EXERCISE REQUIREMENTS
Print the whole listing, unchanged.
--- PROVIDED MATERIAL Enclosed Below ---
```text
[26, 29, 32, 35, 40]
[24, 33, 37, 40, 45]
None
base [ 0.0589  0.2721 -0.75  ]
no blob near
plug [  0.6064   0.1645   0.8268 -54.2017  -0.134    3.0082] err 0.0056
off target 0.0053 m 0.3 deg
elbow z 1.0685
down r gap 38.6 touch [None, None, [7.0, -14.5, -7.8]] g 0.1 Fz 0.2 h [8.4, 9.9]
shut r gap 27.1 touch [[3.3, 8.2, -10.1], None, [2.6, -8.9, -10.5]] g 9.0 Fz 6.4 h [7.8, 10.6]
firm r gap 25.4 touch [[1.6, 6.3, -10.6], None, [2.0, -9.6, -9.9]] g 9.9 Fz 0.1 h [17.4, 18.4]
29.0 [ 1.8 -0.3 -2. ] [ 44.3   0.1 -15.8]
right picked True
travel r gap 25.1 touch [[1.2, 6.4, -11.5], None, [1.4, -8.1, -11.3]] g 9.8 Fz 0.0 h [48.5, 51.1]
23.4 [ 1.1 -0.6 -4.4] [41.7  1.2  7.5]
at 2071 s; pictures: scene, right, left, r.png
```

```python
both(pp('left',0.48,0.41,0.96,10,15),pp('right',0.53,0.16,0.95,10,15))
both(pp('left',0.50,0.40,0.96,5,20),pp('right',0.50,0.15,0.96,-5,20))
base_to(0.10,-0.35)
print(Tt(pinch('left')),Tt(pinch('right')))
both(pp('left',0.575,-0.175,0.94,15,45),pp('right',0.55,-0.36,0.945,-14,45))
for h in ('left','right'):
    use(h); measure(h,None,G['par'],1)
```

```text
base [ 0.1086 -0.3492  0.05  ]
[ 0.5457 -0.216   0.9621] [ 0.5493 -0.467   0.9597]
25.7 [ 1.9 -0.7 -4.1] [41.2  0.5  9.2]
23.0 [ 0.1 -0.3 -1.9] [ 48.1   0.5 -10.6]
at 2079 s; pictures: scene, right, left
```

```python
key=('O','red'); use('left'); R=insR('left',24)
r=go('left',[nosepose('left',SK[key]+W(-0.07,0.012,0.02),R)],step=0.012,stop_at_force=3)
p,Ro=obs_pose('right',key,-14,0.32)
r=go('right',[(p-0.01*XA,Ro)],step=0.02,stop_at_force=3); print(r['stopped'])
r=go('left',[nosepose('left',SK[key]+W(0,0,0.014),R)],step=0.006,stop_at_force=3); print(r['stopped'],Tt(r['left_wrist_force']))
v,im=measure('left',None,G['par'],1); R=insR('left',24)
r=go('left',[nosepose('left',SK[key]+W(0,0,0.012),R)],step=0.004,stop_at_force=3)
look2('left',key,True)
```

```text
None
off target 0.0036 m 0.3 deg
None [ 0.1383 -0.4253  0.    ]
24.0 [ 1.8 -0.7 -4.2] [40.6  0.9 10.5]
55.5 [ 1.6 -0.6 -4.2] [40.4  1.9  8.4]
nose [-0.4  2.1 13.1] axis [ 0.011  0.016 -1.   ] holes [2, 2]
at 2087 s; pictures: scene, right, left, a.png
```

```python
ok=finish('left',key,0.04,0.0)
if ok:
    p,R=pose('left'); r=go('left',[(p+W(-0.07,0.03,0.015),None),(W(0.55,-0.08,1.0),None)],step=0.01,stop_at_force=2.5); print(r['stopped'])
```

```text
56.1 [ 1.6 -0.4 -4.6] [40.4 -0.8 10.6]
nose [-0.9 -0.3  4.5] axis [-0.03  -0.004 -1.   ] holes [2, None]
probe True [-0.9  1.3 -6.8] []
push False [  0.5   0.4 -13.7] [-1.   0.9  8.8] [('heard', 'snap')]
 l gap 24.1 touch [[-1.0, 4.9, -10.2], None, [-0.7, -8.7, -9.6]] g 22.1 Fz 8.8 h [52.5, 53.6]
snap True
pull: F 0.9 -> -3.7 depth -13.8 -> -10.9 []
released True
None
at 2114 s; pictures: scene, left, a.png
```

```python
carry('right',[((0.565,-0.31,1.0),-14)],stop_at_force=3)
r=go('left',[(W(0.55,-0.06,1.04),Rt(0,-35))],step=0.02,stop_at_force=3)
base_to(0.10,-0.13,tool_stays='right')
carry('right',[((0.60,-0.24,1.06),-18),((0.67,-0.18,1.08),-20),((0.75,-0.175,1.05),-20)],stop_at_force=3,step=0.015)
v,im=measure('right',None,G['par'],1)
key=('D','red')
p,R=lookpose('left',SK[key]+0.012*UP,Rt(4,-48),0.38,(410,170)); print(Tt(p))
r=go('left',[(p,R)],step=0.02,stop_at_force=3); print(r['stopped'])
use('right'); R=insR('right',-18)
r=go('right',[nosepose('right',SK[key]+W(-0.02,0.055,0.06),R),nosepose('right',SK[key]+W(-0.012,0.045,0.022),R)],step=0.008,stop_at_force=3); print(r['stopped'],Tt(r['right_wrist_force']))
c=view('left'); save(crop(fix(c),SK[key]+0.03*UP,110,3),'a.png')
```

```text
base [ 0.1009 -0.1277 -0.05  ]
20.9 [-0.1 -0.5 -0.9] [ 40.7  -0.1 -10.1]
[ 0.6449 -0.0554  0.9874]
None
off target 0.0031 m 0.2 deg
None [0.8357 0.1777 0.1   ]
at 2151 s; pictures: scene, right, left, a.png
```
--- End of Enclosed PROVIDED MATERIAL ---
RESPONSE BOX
```text
[26, 29, 32, 35, 40]
[24, 33, 37, 40, 45]
None
base [ 0.0589  0.2721 -0.75  ]
no blob near
plug [  0.6064   0.1645   0.8268 -54.2017  -0.134    3.0082] err 0.0056
off target 0.0053 m 0.3 deg
elbow z 1.0685
down r gap 38.6 touch [None, None, [7.0, -14.5, -7.8]] g 0.1 Fz 0.2 h [8.4, 9.9]
shut r gap 27.1 touch [[3.3, 8.2, -10.1], None, [2.6, -8.9, -10.5]] g 9.0 Fz 6.4 h [7.8, 10.6]
firm r gap 25.4 touch [[1.6, 6.3, -10.6], None, [2.0, -9.6, -9.9]] g 9.9 Fz 0.1 h [17.4, 18.4]
29.0 [ 1.8 -0.3 -2. ] [ 44.3   0.1 -15.8]
right picked True
travel r gap 25.1 touch [[1.2, 6.4, -11.5], None, [1.4, -8.1, -11.3]] g 9.8 Fz 0.0 h [48.5, 51.1]
23.4 [ 1.1 -0.6 -4.4] [41.7  1.2  7.5]
at 2071 s; pictures: scene, right, left, r.png
```

```python
both(pp('left',0.48,0.41,0.96,10,15),pp('right',0.53,0.16,0.95,10,15))
both(pp('left',0.50,0.40,0.96,5,20),pp('right',0.50,0.15,0.96,-5,20))
base_to(0.10,-0.35)
print(Tt(pinch('left')),Tt(pinch('right')))
both(pp('left',0.575,-0.175,0.94,15,45),pp('right',0.55,-0.36,0.945,-14,45))
for h in ('left','right'):
    use(h); measure(h,None,G['par'],1)
```

```text
base [ 0.1086 -0.3492  0.05  ]
[ 0.5457 -0.216   0.9621] [ 0.5493 -0.467   0.9597]
25.7 [ 1.9 -0.7 -4.1] [41.2  0.5  9.2]
23.0 [ 0.1 -0.3 -1.9] [ 48.1   0.5 -10.6]
at 2079 s; pictures: scene, right, left
```

```python
key=('O','red'); use('left'); R=insR('left',24)
r=go('left',[nosepose('left',SK[key]+W(-0.07,0.012,0.02),R)],step=0.012,stop_at_force=3)
p,Ro=obs_pose('right',key,-14,0.32)
r=go('right',[(p-0.01*XA,Ro)],step=0.02,stop_at_force=3); print(r['stopped'])
r=go('left',[nosepose('left',SK[key]+W(0,0,0.014),R)],step=0.006,stop_at_force=3); print(r['stopped'],Tt(r['left_wrist_force']))
v,im=measure('left',None,G['par'],1); R=insR('left',24)
r=go('left',[nosepose('left',SK[key]+W(0,0,0.012),R)],step=0.004,stop_at_force=3)
look2('left',key,True)
```

```text
None
off target 0.0036 m 0.3 deg
None [ 0.1383 -0.4253  0.    ]
24.0 [ 1.8 -0.7 -4.2] [40.6  0.9 10.5]
55.5 [ 1.6 -0.6 -4.2] [40.4  1.9  8.4]
nose [-0.4  2.1 13.1] axis [ 0.011  0.016 -1.   ] holes [2, 2]
at 2087 s; pictures: scene, right, left, a.png
```

```python
ok=finish('left',key,0.04,0.0)
if ok:
    p,R=pose('left'); r=go('left',[(p+W(-0.07,0.03,0.015),None),(W(0.55,-0.08,1.0),None)],step=0.01,stop_at_force=2.5); print(r['stopped'])
```

```text
56.1 [ 1.6 -0.4 -4.6] [40.4 -0.8 10.6]
nose [-0.9 -0.3  4.5] axis [-0.03  -0.004 -1.   ] holes [2, None]
probe True [-0.9  1.3 -6.8] []
push False [  0.5   0.4 -13.7] [-1.   0.9  8.8] [('heard', 'snap')]
 l gap 24.1 touch [[-1.0, 4.9, -10.2], None, [-0.7, -8.7, -9.6]] g 22.1 Fz 8.8 h [52.5, 53.6]
snap True
pull: F 0.9 -> -3.7 depth -13.8 -> -10.9 []
released True
None
at 2114 s; pictures: scene, left, a.png
```

```python
carry('right',[((0.565,-0.31,1.0),-14)],stop_at_force=3)
r=go('left',[(W(0.55,-0.06,1.04),Rt(0,-35))],step=0.02,stop_at_force=3)
base_to(0.10,-0.13,tool_stays='right')
carry('right',[((0.60,-0.24,1.06),-18),((0.67,-0.18,1.08),-20),((0.75,-0.175,1.05),-20)],stop_at_force=3,step=0.015)
v,im=measure('right',None,G['par'],1)
key=('D','red')
p,R=lookpose('left',SK[key]+0.012*UP,Rt(4,-48),0.38,(410,170)); print(Tt(p))
r=go('left',[(p,R)],step=0.02,stop_at_force=3); print(r['stopped'])
use('right'); R=insR('right',-18)
r=go('right',[nosepose('right',SK[key]+W(-0.02,0.055,0.06),R),nosepose('right',SK[key]+W(-0.012,0.045,0.022),R)],step=0.008,stop_at_force=3); print(r['stopped'],Tt(r['right_wrist_force']))
c=view('left'); save(crop(fix(c),SK[key]+0.03*UP,110,3),'a.png')
```

```text
base [ 0.1009 -0.1277 -0.05  ]
20.9 [-0.1 -0.5 -0.9] [ 40.7  -0.1 -10.1]
[ 0.6449 -0.0554  0.9874]
None
off target 0.0031 m 0.2 deg
None [0.8357 0.1777 0.1   ]
at 2151 s; pictures: scene, right, left, a.png
```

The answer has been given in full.